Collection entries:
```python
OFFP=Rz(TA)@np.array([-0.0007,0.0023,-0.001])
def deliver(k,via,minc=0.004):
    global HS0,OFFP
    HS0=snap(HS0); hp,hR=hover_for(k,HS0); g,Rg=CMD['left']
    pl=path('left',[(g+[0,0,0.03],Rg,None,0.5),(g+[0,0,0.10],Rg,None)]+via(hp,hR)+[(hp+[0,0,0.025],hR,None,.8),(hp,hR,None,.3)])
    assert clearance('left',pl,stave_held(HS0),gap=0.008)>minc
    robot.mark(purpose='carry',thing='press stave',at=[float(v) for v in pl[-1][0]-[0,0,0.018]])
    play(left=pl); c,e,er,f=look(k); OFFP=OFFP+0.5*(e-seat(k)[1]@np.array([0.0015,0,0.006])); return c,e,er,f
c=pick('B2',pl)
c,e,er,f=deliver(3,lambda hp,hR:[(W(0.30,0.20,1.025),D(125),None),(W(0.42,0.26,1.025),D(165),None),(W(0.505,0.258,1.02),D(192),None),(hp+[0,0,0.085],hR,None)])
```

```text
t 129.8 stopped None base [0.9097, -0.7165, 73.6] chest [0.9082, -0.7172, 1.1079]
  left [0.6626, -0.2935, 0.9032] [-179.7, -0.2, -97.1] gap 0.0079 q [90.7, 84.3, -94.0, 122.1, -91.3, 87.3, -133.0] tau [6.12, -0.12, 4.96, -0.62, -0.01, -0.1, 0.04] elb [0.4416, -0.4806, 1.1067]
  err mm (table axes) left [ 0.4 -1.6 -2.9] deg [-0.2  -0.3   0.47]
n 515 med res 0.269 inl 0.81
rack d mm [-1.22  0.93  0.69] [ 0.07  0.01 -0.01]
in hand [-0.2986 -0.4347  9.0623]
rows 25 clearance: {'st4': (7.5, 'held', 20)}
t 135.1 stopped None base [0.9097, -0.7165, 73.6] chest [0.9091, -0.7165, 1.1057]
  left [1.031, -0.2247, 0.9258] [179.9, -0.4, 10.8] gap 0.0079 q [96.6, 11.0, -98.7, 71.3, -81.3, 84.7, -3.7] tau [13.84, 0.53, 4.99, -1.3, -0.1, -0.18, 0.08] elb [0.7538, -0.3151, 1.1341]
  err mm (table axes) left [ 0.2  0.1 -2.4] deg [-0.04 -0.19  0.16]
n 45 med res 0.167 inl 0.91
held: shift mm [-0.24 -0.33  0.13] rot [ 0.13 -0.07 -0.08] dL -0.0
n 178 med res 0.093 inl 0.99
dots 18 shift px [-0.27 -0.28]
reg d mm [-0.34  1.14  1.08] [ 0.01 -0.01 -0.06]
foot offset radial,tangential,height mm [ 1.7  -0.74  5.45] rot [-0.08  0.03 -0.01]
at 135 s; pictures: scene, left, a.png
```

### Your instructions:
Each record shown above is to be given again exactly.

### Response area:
```python
OFFP=Rz(TA)@np.array([-0.0007,0.0023,-0.001])
def deliver(k,via,minc=0.004):
    global HS0,OFFP
    HS0=snap(HS0); hp,hR=hover_for(k,HS0); g,Rg=CMD['left']
    pl=path('left',[(g+[0,0,0.03],Rg,None,0.5),(g+[0,0,0.10],Rg,None)]+via(hp,hR)+[(hp+[0,0,0.025],hR,None,.8),(hp,hR,None,.3)])
    assert clearance('left',pl,stave_held(HS0),gap=0.008)>minc
    robot.mark(purpose='carry',thing='press stave',at=[float(v) for v in pl[-1][0]-[0,0,0.018]])
    play(left=pl); c,e,er,f=look(k); OFFP=OFFP+0.5*(e-seat(k)[1]@np.array([0.0015,0,0.006])); return c,e,er,f
c=pick('B2',pl)
c,e,er,f=deliver(3,lambda hp,hR:[(W(0.30,0.20,1.025),D(125),None),(W(0.42,0.26,1.025),D(165),None),(W(0.505,0.258,1.02),D(192),None),(hp+[0,0,0.085],hR,None)])
```

```text
t 129.8 stopped None base [0.9097, -0.7165, 73.6] chest [0.9082, -0.7172, 1.1079]
  left [0.6626, -0.2935, 0.9032] [-179.7, -0.2, -97.1] gap 0.0079 q [90.7, 84.3, -94.0, 122.1, -91.3, 87.3, -133.0] tau [6.12, -0.12, 4.96, -0.62, -0.01, -0.1, 0.04] elb [0.4416, -0.4806, 1.1067]
  err mm (table axes) left [ 0.4 -1.6 -2.9] deg [-0.2  -0.3   0.47]
n 515 med res 0.269 inl 0.81
rack d mm [-1.22  0.93  0.69] [ 0.07  0.01 -0.01]
in hand [-0.2986 -0.4347  9.0623]
rows 25 clearance: {'st4': (7.5, 'held', 20)}
t 135.1 stopped None base [0.9097, -0.7165, 73.6] chest [0.9091, -0.7165, 1.1057]
  left [1.031, -0.2247, 0.9258] [179.9, -0.4, 10.8] gap 0.0079 q [96.6, 11.0, -98.7, 71.3, -81.3, 84.7, -3.7] tau [13.84, 0.53, 4.99, -1.3, -0.1, -0.18, 0.08] elb [0.7538, -0.3151, 1.1341]
  err mm (table axes) left [ 0.2  0.1 -2.4] deg [-0.04 -0.19  0.16]
n 45 med res 0.167 inl 0.91
held: shift mm [-0.24 -0.33  0.13] rot [ 0.13 -0.07 -0.08] dL -0.0
n 178 med res 0.093 inl 0.99
dots 18 shift px [-0.27 -0.28]
reg d mm [-0.34  1.14  1.08] [ 0.01 -0.01 -0.06]
foot offset radial,tangential,height mm [ 1.7  -0.74  5.45] rot [-0.08  0.03 -0.01]
at 135 s; pictures: scene, left, a.png
```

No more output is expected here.